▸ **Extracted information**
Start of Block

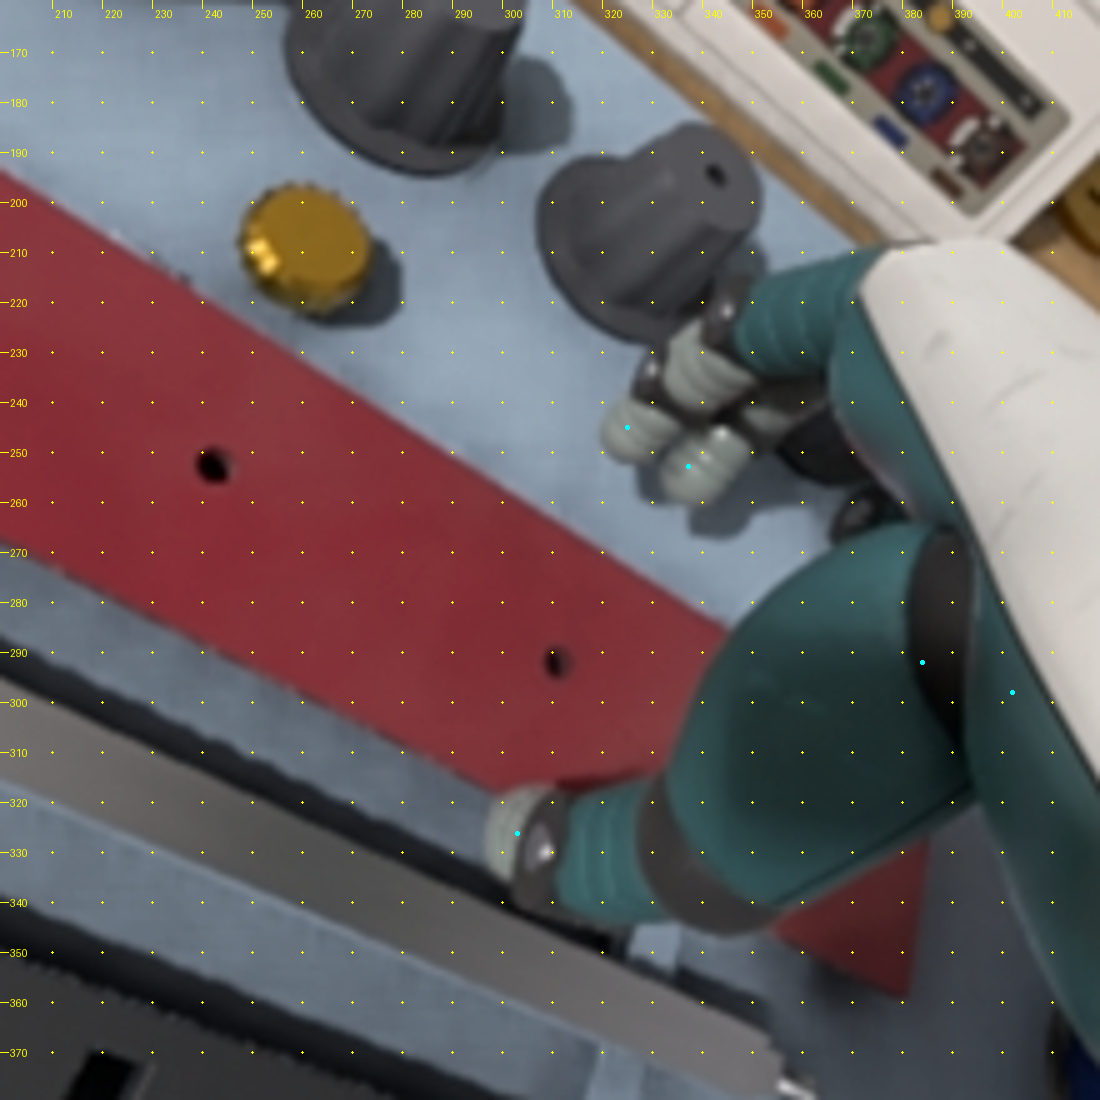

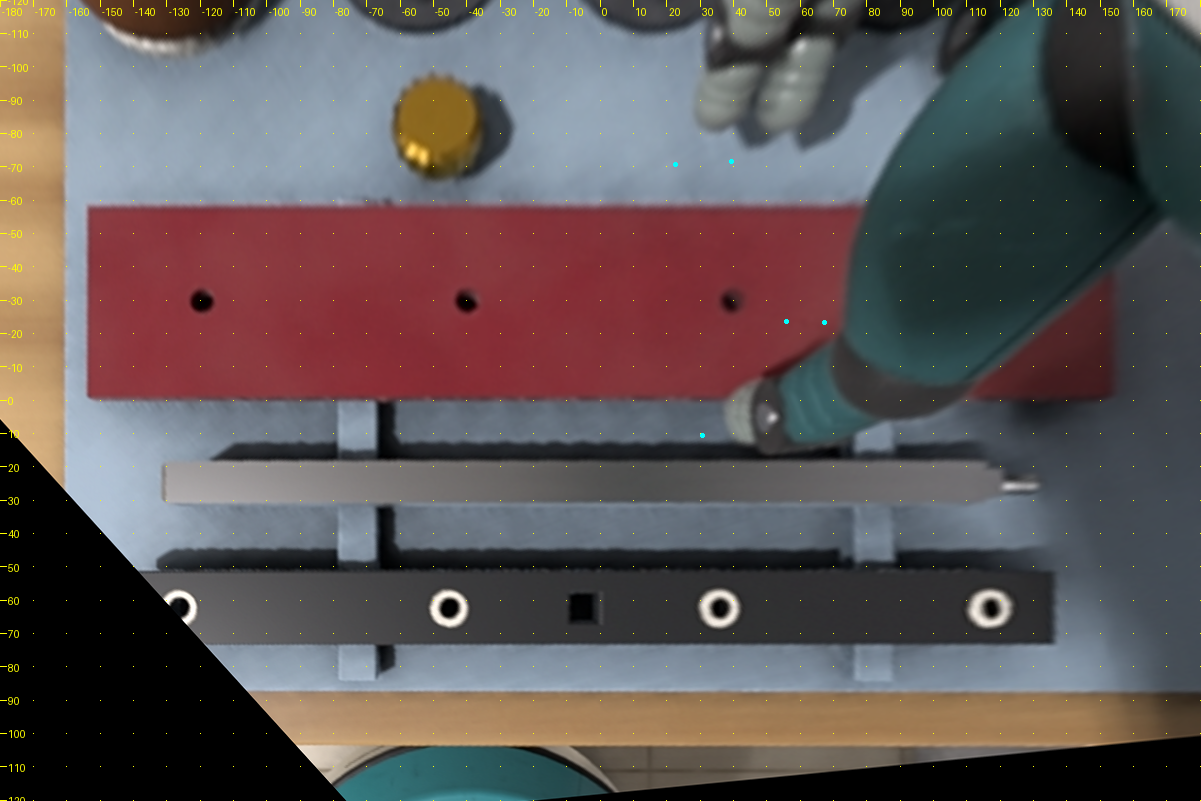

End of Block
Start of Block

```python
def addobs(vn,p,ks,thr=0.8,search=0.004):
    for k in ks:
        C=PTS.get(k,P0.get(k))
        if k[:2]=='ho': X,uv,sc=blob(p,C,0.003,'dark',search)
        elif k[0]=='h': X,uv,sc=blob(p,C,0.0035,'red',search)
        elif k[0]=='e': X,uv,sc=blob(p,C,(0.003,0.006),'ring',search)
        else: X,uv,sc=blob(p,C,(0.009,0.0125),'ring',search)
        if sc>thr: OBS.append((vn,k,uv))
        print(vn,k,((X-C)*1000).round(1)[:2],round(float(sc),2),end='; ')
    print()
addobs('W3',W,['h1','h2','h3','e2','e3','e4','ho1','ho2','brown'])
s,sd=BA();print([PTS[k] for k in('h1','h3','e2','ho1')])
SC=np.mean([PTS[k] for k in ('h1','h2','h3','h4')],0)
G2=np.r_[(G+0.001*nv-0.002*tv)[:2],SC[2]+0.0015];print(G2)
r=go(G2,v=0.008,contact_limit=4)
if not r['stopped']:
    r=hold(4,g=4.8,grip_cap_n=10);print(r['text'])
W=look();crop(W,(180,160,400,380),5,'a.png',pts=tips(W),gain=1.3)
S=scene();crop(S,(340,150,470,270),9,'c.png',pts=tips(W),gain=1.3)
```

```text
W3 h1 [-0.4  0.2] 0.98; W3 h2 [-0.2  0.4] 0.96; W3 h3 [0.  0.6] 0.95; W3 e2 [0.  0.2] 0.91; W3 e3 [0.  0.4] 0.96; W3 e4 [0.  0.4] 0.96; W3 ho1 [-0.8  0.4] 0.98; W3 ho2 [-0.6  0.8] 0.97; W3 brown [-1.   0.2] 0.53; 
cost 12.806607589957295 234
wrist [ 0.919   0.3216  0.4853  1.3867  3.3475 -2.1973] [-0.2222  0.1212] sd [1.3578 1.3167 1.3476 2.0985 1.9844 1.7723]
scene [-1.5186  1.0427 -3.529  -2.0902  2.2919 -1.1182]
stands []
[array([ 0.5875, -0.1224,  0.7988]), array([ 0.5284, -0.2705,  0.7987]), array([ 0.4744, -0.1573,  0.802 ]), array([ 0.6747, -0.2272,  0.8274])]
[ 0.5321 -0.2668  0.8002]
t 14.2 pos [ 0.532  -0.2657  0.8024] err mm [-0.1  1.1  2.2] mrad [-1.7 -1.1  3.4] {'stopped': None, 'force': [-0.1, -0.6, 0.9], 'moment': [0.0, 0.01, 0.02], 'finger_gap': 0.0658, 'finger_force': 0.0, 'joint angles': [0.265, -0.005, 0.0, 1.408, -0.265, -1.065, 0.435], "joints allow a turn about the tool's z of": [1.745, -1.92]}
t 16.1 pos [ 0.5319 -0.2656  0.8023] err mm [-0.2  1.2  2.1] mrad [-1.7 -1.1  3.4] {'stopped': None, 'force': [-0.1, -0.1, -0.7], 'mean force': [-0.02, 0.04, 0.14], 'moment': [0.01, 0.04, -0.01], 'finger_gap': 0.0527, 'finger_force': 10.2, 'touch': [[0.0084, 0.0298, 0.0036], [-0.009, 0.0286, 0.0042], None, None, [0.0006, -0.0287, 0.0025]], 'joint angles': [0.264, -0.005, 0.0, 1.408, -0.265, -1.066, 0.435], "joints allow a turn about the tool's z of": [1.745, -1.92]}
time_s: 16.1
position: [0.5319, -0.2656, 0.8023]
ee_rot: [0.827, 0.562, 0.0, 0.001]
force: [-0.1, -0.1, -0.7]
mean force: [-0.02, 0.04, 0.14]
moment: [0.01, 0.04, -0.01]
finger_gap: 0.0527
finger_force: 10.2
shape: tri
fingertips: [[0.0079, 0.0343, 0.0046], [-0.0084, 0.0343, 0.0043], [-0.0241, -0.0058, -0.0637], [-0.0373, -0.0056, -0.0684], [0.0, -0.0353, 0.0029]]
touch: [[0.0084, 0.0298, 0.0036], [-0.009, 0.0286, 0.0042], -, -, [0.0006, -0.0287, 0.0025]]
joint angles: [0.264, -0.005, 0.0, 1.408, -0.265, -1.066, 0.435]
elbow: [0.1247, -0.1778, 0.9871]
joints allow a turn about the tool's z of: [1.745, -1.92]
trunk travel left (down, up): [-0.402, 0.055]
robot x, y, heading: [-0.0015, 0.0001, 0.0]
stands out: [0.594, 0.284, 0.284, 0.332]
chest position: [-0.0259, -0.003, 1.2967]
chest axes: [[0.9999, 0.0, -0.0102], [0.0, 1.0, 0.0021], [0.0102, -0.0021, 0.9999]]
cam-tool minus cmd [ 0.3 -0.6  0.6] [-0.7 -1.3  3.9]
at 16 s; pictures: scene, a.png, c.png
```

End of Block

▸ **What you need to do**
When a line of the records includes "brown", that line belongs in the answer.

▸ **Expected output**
addobs('W3',W,['h1','h2','h3','e2','e3','e4','ho1','ho2','brown'])
W3 h1 [-0.4  0.2] 0.98; W3 h2 [-0.2  0.4] 0.96; W3 h3 [0.  0.6] 0.95; W3 e2 [0.  0.2] 0.91; W3 e3 [0.  0.4] 0.96; W3 e4 [0.  0.4] 0.96; W3 ho1 [-0.8  0.4] 0.98; W3 ho2 [-0.6  0.8] 0.97; W3 brown [-1.   0.2] 0.53; 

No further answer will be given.